El libro inédito de mi docto colega (si no recuerdo mal),
poquísimo o nada dice de las mujeres egipcias, como si el
autor no tuviese por costumbre reparar en mujer que no le
pertenece. El Sr. Rivadeneyra, por su parte, si bien reparó
en ellas en Damasco, mirólas tan sólo como misteriosas y
pasajeras fantasmas, tal y como serían de mirar las que solía
haber antes en las casas desocupadas de España, y dicen que
todavía moran en las de Oriente. Pero a la legua se conoce,
15
en conclusión, que Rivadeneyra no vio a las señoras damasquinas sino tapadas; cosa que, a fe de hombre honrado, no
osaría yo afirmar del joven y curiosísimo Mentaberry, soltero en aquel tiempo.
Contiene el libro de éste una lindísima carta, que su autor
supone hallada casualmente en un mueble de desecho, en
Constantinopla, la cual, no sé por qué, me trae a las mientes
una chistosa observación de Ricardo Corazón de León, en
el Ivanhoe, a aquel maligno eremita con quien cierta noche
cenó, casi por fuerza, en los bosques. Preguntóle el rey-andante al falso eremita (que a no dudarlo era gran contraventor de las rigurosas leyes de caza de Inglaterra, y asesino y
empedernido ladrón de buenos venados) por el tiempo trascurrido desde que le regalaron, según él contaba, un cierto
pastel de carne de aquel sabrosísimo cuadrúpedo; y su interlocutor le respondió sin vacilar que dos meses. A lo cual
replicó el rey, como quien algo entendía de achaque de venados y pasteles: By the true Lord, every thing in your hermitage is miraculous, Holy Clerk! for would have been sworn that
the fat buck which furnished this venison had been running
on foot within the week.
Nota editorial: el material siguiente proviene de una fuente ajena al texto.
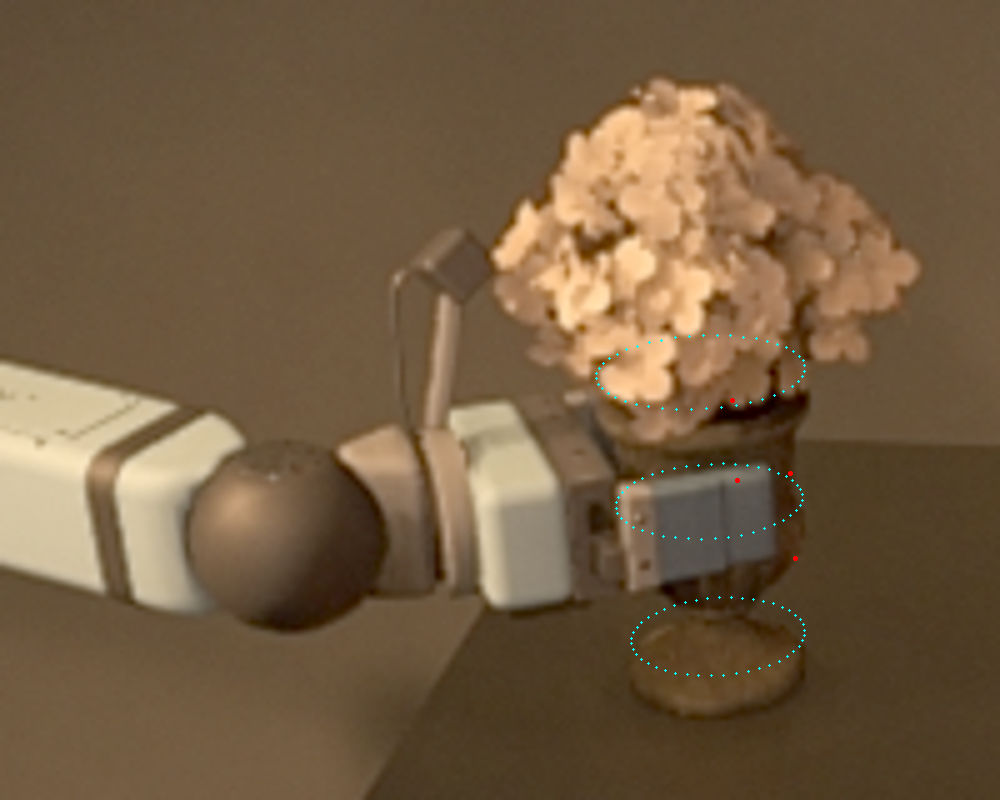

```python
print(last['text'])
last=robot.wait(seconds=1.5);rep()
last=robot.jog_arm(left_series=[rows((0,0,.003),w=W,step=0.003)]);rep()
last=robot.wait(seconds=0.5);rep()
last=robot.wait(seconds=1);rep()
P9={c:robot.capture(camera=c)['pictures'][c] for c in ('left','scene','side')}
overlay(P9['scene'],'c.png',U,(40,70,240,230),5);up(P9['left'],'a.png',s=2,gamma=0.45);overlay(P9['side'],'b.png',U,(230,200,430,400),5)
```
Lo cual, traducido, y arreglado al
caso de la consabida carta y del mueble viejo, quiere decir, a
poco más o menos, lo siguiente: «Ateniéndome ¡oh mi buen
amigo! tan sólo a cálculos humanos, jurara yo por mi vida,
que el mueble donde se halló semejante carta no era ningún
trasto viejo o desechado, sino novísimo y muy en uso, allá,
en la propia casa que V. habitara; y que la tal carta no anduvo nunca perdida, ni estuvo olvidada jamás, sino que salió
de los bolsillos de V., para quedar mejor guardada en el tal
mueble, y sin apartarse por mucho tiempo de su memoria».
Confieso que la traducción es algo libre; pero el cuento no lo
tengo, con eso y todo, por inaplicable al caso, ni juzgo que
aquí sea inoportuno.
Basta ya, no obstante: que los turcos no sufren burlas, según reza el presente libro (impreso hace ya muchos días), y
confirma cierta novela turca recién publicada en la Revue
de Deux Mondes, con el título de La maison du bey, scènes
de la vie du harem; la cual no habrán dejado de leer, según
16
costumbre, y con el debido horror naturalmente, las más
cultas y lindas de mis lectoras. Callaré, sobre este delicadísimo punto, como es razón; y, una vez puesto a callar, lo haré
del todo, dando ya punto al prólogo.